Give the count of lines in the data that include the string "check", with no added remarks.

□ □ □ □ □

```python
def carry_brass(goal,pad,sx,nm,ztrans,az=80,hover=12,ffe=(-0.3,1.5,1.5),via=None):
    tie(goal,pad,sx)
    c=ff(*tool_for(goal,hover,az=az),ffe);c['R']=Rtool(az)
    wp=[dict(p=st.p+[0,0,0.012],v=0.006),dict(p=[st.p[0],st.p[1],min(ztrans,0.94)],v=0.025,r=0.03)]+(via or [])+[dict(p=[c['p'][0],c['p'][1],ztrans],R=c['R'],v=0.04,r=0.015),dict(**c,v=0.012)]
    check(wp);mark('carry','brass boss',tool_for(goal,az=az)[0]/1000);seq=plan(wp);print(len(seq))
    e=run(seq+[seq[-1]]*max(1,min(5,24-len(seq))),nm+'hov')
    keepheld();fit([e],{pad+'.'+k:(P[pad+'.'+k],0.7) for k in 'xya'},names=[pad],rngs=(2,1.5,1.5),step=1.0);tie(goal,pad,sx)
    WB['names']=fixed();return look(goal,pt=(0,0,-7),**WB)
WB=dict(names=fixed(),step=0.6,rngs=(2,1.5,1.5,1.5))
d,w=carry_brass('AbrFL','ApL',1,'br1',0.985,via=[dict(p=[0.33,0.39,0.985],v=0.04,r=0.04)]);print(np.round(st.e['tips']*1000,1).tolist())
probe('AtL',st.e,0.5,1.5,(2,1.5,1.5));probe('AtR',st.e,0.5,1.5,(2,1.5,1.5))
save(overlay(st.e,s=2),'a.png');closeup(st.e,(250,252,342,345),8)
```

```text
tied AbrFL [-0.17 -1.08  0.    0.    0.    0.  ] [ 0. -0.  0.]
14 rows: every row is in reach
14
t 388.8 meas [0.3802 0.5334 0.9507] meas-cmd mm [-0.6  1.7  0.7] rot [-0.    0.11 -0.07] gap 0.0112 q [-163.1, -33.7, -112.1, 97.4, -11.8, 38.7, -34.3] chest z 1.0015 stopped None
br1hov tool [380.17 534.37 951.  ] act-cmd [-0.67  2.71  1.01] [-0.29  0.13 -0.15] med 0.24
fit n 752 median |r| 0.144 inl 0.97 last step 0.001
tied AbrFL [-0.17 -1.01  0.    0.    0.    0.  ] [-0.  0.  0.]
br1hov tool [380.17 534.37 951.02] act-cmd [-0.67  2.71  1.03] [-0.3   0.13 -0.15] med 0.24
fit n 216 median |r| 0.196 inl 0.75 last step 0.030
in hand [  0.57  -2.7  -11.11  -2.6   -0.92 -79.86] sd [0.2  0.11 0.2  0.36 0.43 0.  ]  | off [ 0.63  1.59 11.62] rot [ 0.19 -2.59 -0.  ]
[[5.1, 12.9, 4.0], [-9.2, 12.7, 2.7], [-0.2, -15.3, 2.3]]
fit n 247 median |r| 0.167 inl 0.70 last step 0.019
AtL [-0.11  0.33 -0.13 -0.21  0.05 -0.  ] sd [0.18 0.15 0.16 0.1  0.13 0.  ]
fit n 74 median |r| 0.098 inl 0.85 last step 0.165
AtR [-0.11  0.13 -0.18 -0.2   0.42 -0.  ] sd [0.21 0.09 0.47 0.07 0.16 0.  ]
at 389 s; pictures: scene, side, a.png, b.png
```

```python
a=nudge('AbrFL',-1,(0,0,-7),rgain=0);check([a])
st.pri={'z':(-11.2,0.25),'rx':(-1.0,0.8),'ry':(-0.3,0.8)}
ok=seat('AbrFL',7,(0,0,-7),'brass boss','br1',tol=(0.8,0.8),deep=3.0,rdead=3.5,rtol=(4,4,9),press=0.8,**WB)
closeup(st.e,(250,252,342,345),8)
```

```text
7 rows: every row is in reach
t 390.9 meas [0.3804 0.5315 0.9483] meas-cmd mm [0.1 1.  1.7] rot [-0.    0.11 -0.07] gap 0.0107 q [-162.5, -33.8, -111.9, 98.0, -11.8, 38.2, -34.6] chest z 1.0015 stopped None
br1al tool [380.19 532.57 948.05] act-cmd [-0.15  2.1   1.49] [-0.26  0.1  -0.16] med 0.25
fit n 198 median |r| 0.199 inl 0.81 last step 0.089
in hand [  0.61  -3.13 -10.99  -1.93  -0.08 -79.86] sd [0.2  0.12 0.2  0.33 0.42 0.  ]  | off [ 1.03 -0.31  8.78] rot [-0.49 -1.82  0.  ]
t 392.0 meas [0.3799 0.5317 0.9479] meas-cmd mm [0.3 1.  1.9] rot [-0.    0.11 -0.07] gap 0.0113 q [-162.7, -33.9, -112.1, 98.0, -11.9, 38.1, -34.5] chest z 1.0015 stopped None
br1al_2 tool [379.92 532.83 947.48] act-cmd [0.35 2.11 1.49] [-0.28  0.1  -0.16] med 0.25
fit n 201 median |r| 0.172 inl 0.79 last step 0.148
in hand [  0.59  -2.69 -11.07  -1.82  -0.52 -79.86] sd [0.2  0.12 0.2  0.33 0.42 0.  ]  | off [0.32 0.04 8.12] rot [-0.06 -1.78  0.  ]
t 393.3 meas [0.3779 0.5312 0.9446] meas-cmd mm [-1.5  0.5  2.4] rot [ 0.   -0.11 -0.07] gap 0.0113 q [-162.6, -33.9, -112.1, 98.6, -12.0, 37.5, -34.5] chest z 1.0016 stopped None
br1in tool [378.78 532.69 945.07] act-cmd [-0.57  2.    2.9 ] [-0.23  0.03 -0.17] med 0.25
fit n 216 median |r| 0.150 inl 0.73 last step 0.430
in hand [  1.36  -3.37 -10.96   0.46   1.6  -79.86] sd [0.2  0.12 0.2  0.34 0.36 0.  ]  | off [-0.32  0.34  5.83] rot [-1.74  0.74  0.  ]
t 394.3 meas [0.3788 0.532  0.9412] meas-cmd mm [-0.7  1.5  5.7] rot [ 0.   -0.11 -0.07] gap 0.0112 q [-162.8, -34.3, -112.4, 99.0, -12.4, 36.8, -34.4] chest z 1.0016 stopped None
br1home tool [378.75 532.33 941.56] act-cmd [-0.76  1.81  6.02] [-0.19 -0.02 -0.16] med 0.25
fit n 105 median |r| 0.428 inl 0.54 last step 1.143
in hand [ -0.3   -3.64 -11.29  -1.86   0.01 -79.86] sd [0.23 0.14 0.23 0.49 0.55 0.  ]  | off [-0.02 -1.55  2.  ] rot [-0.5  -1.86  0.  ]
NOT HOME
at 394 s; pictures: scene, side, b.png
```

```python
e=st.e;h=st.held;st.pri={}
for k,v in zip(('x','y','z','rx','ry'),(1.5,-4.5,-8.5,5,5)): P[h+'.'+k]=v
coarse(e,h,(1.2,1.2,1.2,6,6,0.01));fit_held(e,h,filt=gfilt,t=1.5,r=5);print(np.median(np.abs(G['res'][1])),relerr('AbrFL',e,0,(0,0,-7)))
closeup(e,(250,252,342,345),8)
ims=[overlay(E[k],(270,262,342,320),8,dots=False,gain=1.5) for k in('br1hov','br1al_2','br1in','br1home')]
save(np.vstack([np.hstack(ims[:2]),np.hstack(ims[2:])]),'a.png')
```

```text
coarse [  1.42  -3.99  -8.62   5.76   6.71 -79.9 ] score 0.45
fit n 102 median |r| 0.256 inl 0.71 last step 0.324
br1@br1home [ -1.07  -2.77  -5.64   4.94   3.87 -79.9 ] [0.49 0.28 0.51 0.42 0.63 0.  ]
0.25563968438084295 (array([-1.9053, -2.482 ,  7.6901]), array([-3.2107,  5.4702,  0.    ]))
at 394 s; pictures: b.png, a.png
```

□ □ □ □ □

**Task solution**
2